The purpose of finding the magnitude of 3 forces on a square is to understand the overall effect of these forces on the square. It allows us to determine the net force acting on the square, as well as the direction of this net force.

What type of forces are typically considered when finding the magnitude of 3 forces on a square?

Typically, we consider external forces acting on the square, such as gravity and applied forces. Internal forces, such as tension within the square, are usually not considered as they cancel out in the calculation of net force.

What is the formula for finding the magnitude of 3 forces on a square?

The formula for finding the magnitude of 3 forces on a square is: Fnet = √(Fx² + Fy²), where Fx and Fy are the horizontal and vertical component of the net force, respectively.

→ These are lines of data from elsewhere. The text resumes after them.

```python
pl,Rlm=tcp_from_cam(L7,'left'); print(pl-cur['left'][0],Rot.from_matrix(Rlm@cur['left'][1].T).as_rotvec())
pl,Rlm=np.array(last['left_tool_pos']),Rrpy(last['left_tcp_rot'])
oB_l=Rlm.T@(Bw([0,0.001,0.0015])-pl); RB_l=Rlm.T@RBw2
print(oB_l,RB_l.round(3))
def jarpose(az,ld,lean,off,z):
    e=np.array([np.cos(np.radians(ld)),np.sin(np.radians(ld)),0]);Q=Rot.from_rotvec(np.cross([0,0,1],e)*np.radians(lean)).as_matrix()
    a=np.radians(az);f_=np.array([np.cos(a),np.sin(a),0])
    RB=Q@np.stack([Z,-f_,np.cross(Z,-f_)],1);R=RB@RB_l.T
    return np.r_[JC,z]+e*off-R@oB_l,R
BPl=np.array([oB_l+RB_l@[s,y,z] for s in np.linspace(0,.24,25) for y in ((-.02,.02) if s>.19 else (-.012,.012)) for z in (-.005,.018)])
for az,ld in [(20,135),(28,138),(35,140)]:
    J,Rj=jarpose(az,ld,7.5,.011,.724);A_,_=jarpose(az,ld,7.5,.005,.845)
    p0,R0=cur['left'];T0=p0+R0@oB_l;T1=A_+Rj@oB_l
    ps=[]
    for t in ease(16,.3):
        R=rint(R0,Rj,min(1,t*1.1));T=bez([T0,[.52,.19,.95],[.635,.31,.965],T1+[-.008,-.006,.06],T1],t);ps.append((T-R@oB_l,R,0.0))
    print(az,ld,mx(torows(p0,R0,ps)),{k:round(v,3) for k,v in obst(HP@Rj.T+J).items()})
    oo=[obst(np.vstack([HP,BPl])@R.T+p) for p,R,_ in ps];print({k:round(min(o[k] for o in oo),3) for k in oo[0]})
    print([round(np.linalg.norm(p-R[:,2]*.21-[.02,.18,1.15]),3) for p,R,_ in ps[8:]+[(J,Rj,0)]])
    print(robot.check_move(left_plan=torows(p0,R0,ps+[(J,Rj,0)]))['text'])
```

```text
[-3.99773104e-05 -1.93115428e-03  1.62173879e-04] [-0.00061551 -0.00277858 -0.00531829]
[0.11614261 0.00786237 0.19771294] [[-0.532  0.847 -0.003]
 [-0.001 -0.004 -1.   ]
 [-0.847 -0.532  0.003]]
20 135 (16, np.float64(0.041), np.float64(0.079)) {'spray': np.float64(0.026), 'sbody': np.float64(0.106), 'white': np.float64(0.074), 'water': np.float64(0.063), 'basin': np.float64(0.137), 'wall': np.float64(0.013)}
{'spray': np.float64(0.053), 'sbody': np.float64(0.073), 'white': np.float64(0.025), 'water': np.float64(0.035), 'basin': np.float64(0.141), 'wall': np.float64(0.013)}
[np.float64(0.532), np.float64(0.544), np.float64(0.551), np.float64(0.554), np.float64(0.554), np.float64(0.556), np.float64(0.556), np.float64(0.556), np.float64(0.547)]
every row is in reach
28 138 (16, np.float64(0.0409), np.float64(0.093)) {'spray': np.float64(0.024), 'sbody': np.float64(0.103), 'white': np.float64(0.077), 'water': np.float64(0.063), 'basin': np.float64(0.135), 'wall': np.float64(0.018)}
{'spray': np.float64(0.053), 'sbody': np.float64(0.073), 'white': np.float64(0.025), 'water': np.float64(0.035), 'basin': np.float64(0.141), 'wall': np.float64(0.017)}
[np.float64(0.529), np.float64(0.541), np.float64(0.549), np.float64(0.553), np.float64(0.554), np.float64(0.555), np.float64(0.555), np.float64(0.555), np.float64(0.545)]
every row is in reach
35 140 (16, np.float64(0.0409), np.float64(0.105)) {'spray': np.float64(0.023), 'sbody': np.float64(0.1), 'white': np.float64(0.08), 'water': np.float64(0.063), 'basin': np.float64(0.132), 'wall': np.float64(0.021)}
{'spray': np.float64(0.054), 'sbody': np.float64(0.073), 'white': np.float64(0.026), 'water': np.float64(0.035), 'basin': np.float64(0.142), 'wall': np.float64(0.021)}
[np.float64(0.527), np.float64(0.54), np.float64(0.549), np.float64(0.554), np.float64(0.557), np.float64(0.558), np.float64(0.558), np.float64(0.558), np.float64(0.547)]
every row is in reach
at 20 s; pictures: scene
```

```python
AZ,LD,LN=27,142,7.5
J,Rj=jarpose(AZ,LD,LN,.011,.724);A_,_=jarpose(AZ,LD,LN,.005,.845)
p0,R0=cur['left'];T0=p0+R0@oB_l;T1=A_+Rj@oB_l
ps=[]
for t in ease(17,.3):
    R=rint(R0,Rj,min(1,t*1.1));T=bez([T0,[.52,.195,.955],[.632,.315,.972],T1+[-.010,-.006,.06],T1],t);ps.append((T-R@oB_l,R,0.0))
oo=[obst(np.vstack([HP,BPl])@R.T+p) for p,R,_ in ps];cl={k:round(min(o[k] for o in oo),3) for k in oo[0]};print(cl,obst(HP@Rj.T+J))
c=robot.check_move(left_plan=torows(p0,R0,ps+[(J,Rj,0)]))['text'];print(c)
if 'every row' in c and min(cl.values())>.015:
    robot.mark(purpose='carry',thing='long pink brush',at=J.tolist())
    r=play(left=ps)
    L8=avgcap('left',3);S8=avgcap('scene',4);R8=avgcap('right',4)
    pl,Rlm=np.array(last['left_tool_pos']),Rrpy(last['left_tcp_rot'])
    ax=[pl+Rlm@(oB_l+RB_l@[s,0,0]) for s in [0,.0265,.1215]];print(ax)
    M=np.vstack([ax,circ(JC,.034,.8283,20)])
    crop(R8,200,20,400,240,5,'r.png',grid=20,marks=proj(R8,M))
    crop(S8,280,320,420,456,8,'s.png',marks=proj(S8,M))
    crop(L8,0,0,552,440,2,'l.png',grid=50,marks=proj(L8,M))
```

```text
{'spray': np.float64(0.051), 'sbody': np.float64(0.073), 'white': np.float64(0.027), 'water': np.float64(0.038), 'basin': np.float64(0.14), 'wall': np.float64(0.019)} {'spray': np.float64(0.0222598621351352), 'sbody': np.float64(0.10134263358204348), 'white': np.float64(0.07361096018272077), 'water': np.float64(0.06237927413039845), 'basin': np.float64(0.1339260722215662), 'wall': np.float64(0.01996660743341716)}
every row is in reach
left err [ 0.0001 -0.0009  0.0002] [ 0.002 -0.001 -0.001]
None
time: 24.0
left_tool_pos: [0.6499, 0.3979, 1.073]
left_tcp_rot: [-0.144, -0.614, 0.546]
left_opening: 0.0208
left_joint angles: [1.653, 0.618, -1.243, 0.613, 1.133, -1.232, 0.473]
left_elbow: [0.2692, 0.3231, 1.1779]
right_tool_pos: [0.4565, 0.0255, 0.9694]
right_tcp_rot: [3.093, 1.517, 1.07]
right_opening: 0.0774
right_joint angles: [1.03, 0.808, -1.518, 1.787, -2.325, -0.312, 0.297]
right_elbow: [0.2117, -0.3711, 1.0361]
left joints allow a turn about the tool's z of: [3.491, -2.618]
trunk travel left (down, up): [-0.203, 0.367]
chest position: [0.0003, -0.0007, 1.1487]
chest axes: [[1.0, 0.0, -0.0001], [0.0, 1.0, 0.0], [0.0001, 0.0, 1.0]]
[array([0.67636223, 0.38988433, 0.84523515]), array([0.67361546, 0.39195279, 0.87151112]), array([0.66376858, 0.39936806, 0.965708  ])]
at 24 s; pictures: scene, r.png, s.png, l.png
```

How do you determine the direction of the net force when finding the magnitude of 3 forces on a square?

To determine the direction of the net force, we use the trigonometric concept of finding the angle of a right triangle. We can use the inverse tangent function (tan⁻¹) to find the angle, which represents the direction of the net force.

What are the units of measurement for the magnitude of 3 forces on a square?

The units of measurement for the magnitude of 3 forces on a square are typically in Newtons (N) or pounds (lbs), depending on the unit system being used. It is important to ensure that all forces are in the same unit before calculating the magnitude.